While blue-collar contract workers in Silicon Valley have been fighting for equality for a few years, it seems that the labour consciousness of white-collar contractors and even full-time employees has just begun to catch on. The polarised activism of the post-Trump era has contributed to single-issue worker organisation in Silicon Valley at an unprecedented scale. At Google, an open letter denouncing the company’s plans to sell AI to the Pentagon for use in drone strikes accrued thousands of signatures and publicly pressured their executives to change course. In the midst of the 2018 zero-tolerance crisis along the Mexican-U.S. border, Salesforce employees spoke out publicly against the company’s deal with Customs and Border Protection, encouraging other organisations to refuse the donations of Salesforce’s charity arm until they cancelled their relationship with the agency. While these public displays of defiance have yet to win any major concessions, the message has been clear: organised workers can publicly pressure tech firms to cater for their demands.

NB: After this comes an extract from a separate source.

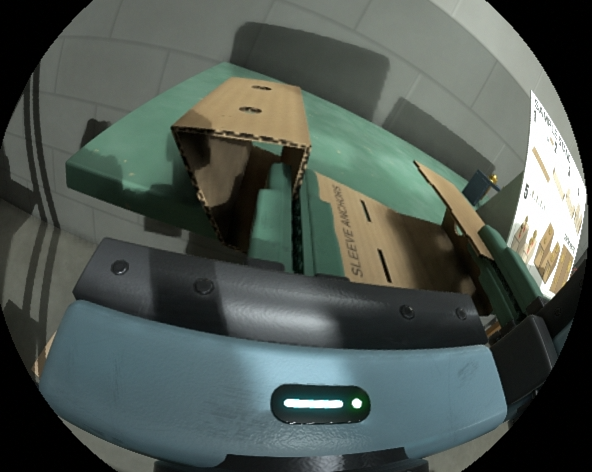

So what is to be done? For full-time employees of technology companies, the first step is to remove the rose-coloured glasses and realise that these companies are fallible and capable of treating their workers unfairly. Secondly, full-time employees should support the efforts of their company’s contract workers as they unionise or bargain for better health care, paid sick leave or overtime pay. Seek out internal groups or mailing lists that support these efforts, or simply ask your colleagues who are contract workers if there are any efforts in flight that you can lend your support to. Thirdly, leverage the already-established power of employee resource groups to put pressure behind these efforts. Imagine the pressure of “Black@”, “Pride@”, “Women@” and other employee organisations coming together to make demands for a higher minimum wage for cafeteria workers or for their executives to dismantle contracts with ICE.

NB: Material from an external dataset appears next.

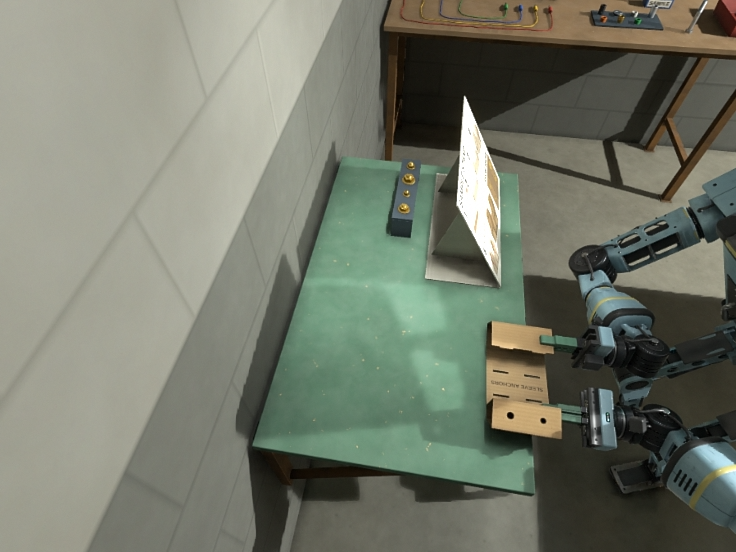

Employee resource groups already hold a lot of power within tech companies and in many cases, they are already well-organised and self-administered. If you are a leader or future leader in one of these groups, it will be important to impart the DNA of intersectionality in your organisation. It is important to draw the linkage between the struggles of women, African-Americans or LGBTQ employees with the struggles faced by contract workers. When united, all groups can achieve more than they could by themselves. Amazon or Google can always replace an engineer, but it becomes more difficult to replace hundreds or thousands who are bargaining or striking together towards a specific outcome. And, in some distant future where these same employees may own the means of production that have made this industry one of the world’s most powerful, nascent unions and employee resource groups can be the bedrock of an intersectional coalition of workers that can finally achieve those distant missions to “not be evil” and to “make the world a better place.”